Фет, в отличие от Толстого, оказался более последовательным сторонником философа.
И если Толстого в большей степени интересовали этические аспекты учения, то для Фета наиболее ценной его частью была эстетическая сфера. Отношение Фета к истории и сущности поэтического творчества практически полностью соотносилось с философией истории и эстетикой Шопенгауэра. Рассуждения последнего о том, что есть только «настоящее», а будущее и прошедшее существуют «лишь в связи с познанием, насколько оное следует» закону причинности, что история представляет собой постоянное повторение одного и того же под разными покровами и личинами, что она не дает возможности понять существо человека и есть лишь «эмпирические заметки» об отношениях частного порядка, что попытки изменения человеческой жизни иллюзорны, казались Фету аксиоматичными. Следуя за антиисторизмом Шопенгауэра, Фет противопоставил поэзию всем видам социально-исторического познания. Эстетика Шопенгауэра, подразумевающая отрешение от индивидуальности, способность «незаинтересованной» созерцательности (состояние «безвольного субъекта»), способность познания идей и интуитивного постижения сущности мира оказалась, несомненно, близка поэту, равно как и мысль о возможности для искусства охватывать постоянно меняющийся мир в его частных проявлениях, эквивалентных целому. Последнее было особенно важно для Фета. В этом смысле философия Шопенгауэра
способствовала общему движению поэзии Фета от романтизма к
философско-поэтическому импрессионизму с его стремлением к передаче тончайших субъективных ощущений и переживаний и подготавливала литературу собственно символизма. Не выглядит случайностью поэтому появление в середине 1890-х гг. брюсовской формулы о том, что эволюция поэзии есть «постепенное освобождение субъективизма». Эта точка зрения была подготовлена как усвоением комплекса уже названных выше идей, так и анализом поэзии 1870 - 1880-х гг.

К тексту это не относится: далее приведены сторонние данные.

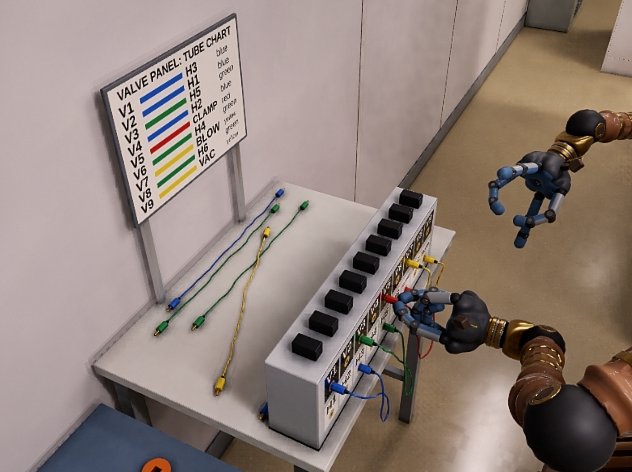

Именно в этот период, в период реакции, наступившей после спада общественного подъема середины 1870-х гг., наблюдается усиление интереса к поэзии «чистого искусства» и особенно к лирике Фета, а также процесс качественного перерождения поэзии позднего народничества, разочарование в идеалах которого способствовало выдвижению на первый план мотивов безысходности и отчаяния, темы «утраченных иллюзий». Девальвация идей борьбы за социальное переустройство мира вызывала либо «затухание», либо коренное видоизменение гражданской поэзии эпохи. Происходило переключение акцентов от общественного к личному, от «объективизма» к субъективизму. Сложное сочетание поэтических мотивов надсоновской школы и лирики поэтов «чистого искусства» уже представляло собой тот сплав идей и настроений,
который был чрезвычайно близок общей тональности философии Шопенгауэра и отчасти подготовлен ею.
Таким образом, благодаря литературной деятельности Тургенева, Толстого, Фета и переводческой деятельности последнего, а также той культурной струе, которая опосредованно привносила шопенгауэровские идеи в русскую культуру (французский символизм, эстетика Вагнера, философия Гартмана и Ницше), популярность автора
«Мира как воли и представления» на рубеже столетий значительно возросла. Для второй волны русского шопенгауэрианства характерно, что, становясь общекультурным фактом и органически сливаясь с мотивами поэзии позднего народничества, идеи Шопенгауэра не только привлекают внимание отдельных писателей (А. Чехов, Л. Андреев, В. Вересаев, И. Анненский, Н. Минский, К. Льдов и др.), но и формируют существенные черты философии и эстетики целого направления в литературе - русского символизма.
* Б. М. Эйхенбаум прослеживал следы увлечения Шопенгауэром в рассуждениях Толстого об исторической науке и свободе воли (эпилог «Войны и мира»), показывал, как под влиянием шопенгауэровской «метафизики любви» зреет замысел «Анны Карениной». К «Миру как воле и представлению» исследователь возводил и эпиграф романа «Мне отмщение, и аз воздам».